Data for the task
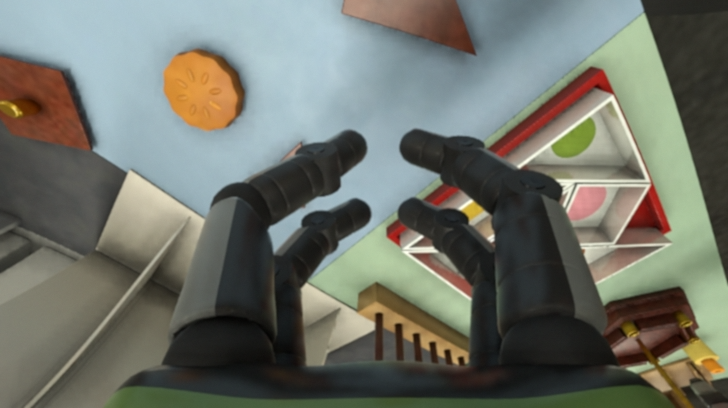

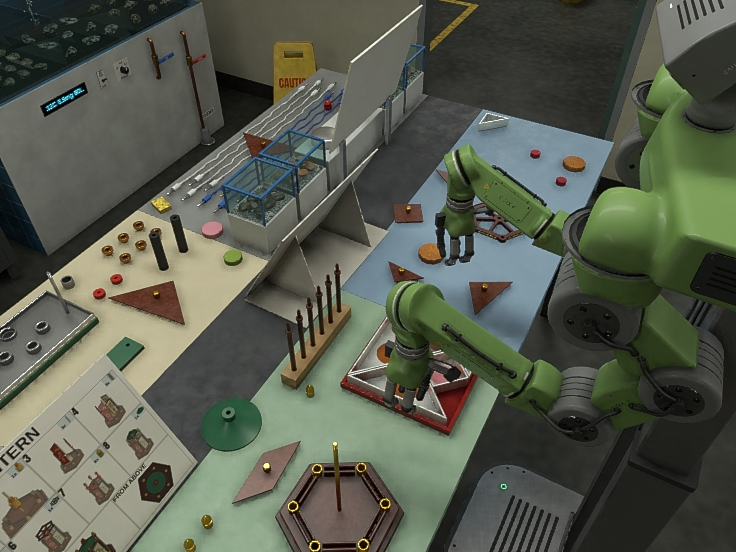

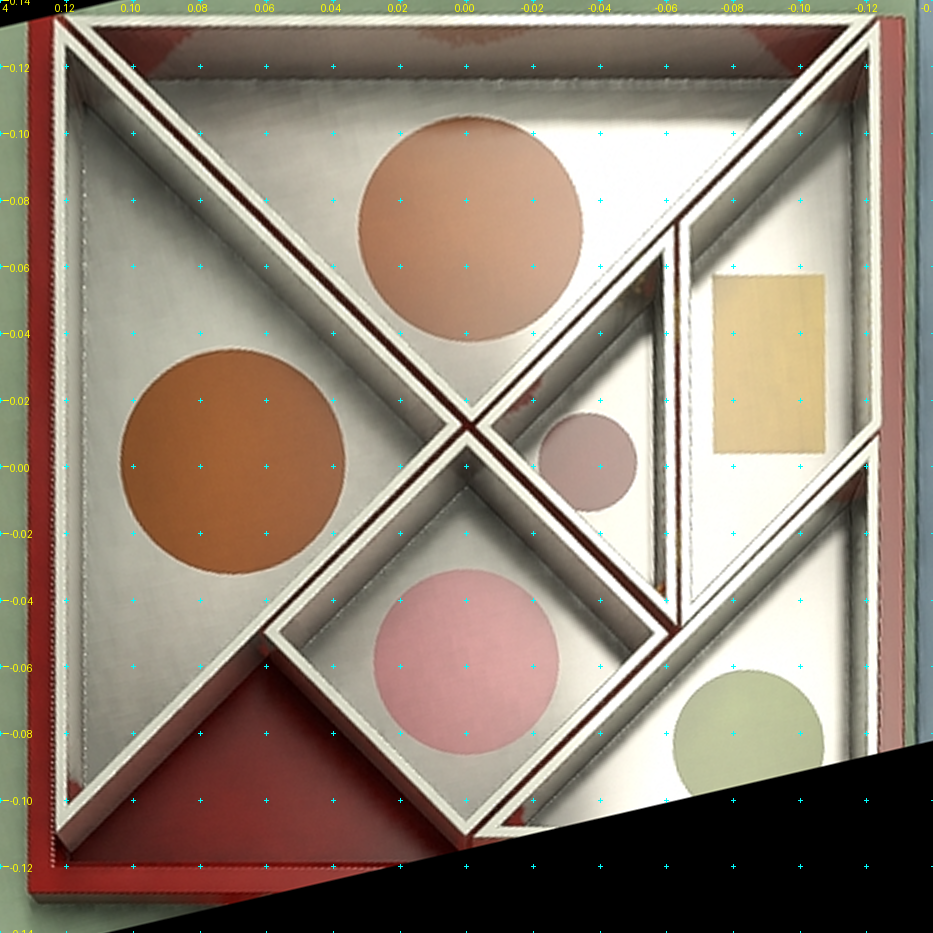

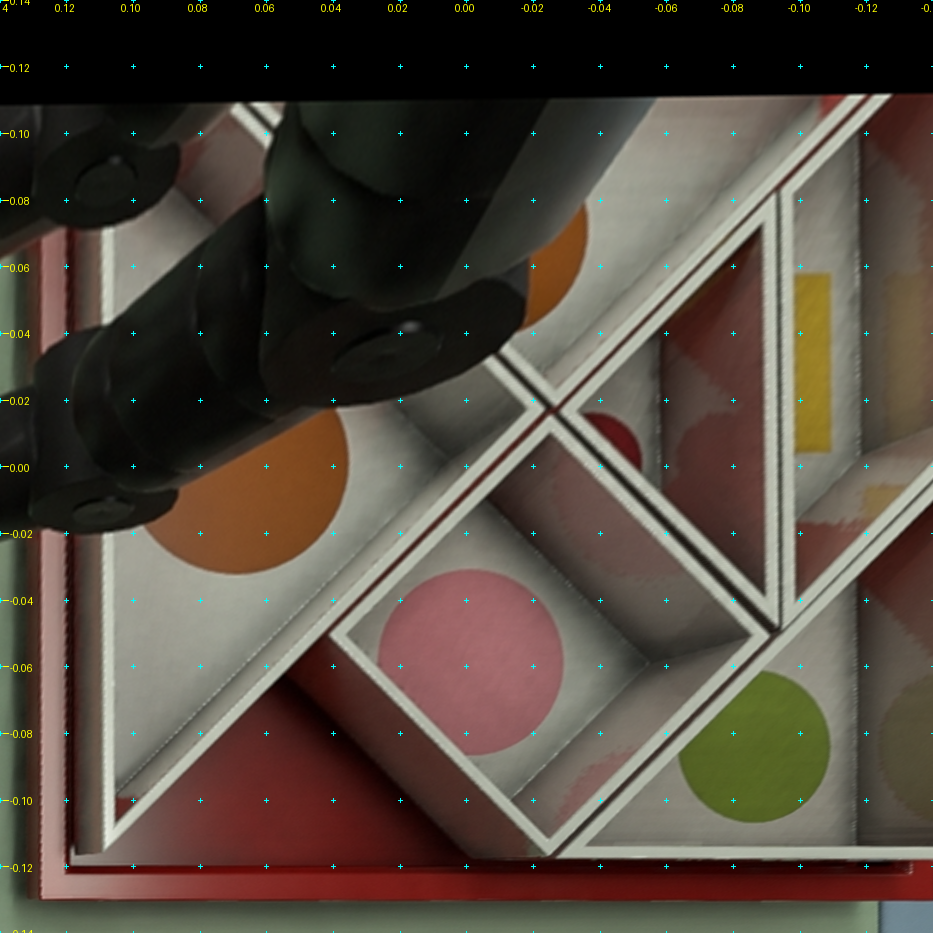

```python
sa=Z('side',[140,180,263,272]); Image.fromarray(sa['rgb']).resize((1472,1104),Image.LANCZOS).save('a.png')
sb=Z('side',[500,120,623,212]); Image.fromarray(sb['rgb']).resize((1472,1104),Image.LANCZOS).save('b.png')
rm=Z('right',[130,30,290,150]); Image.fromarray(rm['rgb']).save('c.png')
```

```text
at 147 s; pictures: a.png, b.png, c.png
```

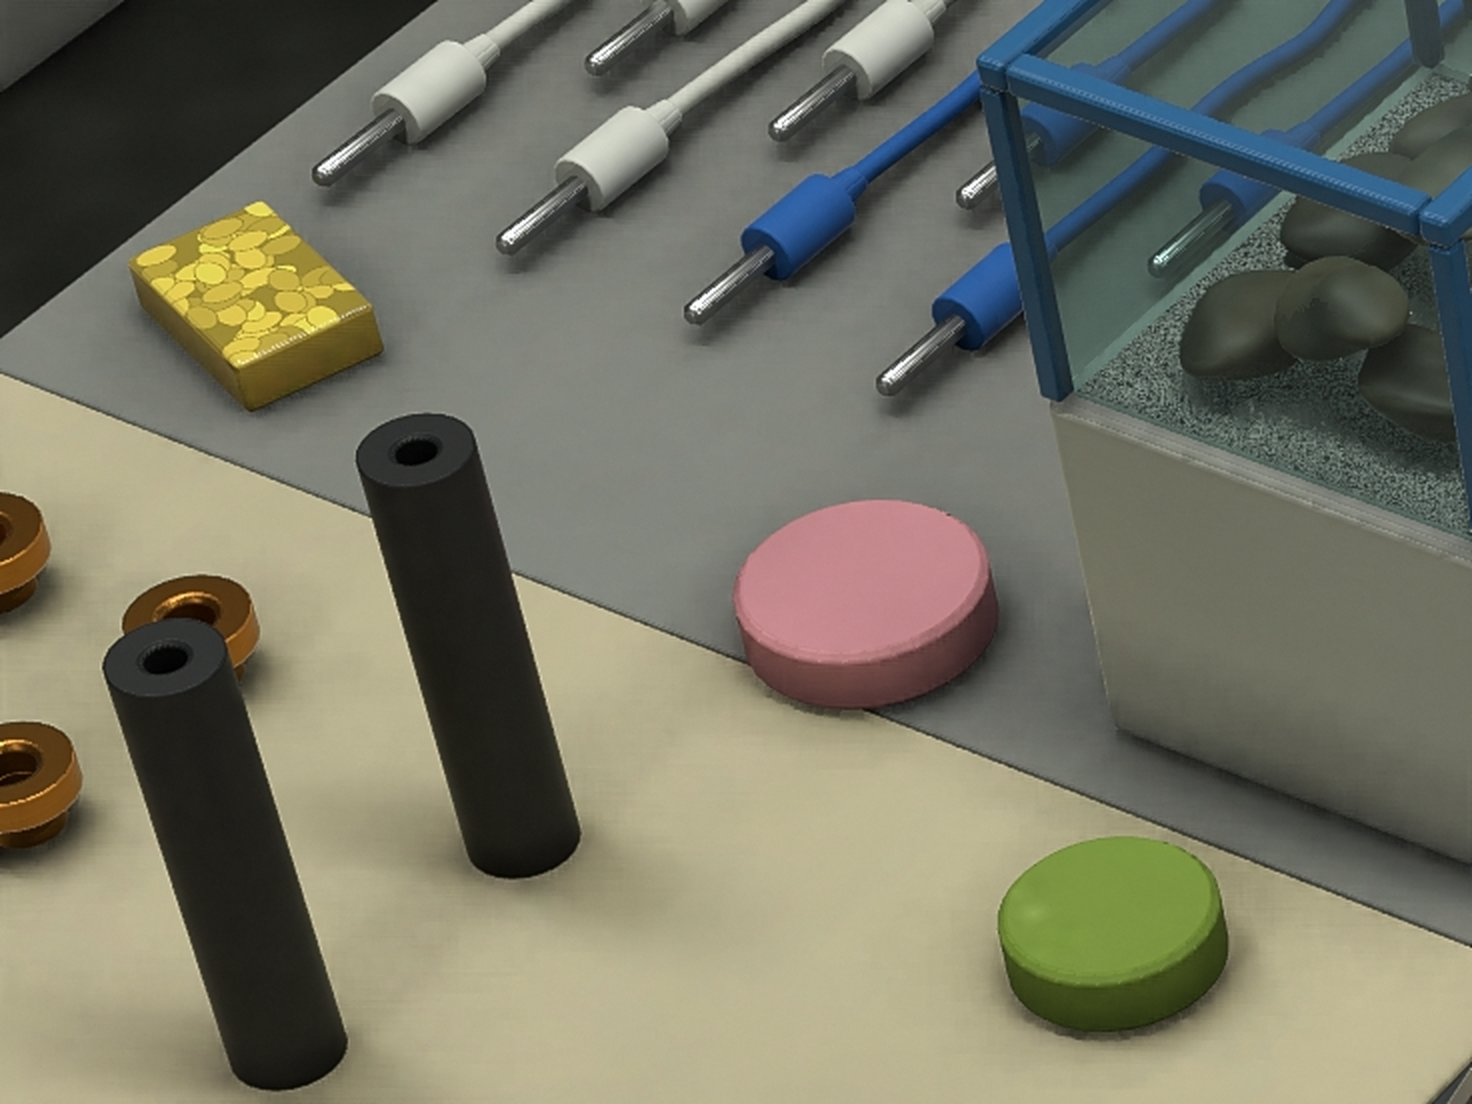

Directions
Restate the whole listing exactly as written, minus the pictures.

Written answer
```python
sa=Z('side',[140,180,263,272]); Image.fromarray(sa['rgb']).resize((1472,1104),Image.LANCZOS).save('a.png')
sb=Z('side',[500,120,623,212]); Image.fromarray(sb['rgb']).resize((1472,1104),Image.LANCZOS).save('b.png')
rm=Z('right',[130,30,290,150]); Image.fromarray(rm['rgb']).save('c.png')
```

```text
at 147 s; pictures: a.png, b.png, c.png
```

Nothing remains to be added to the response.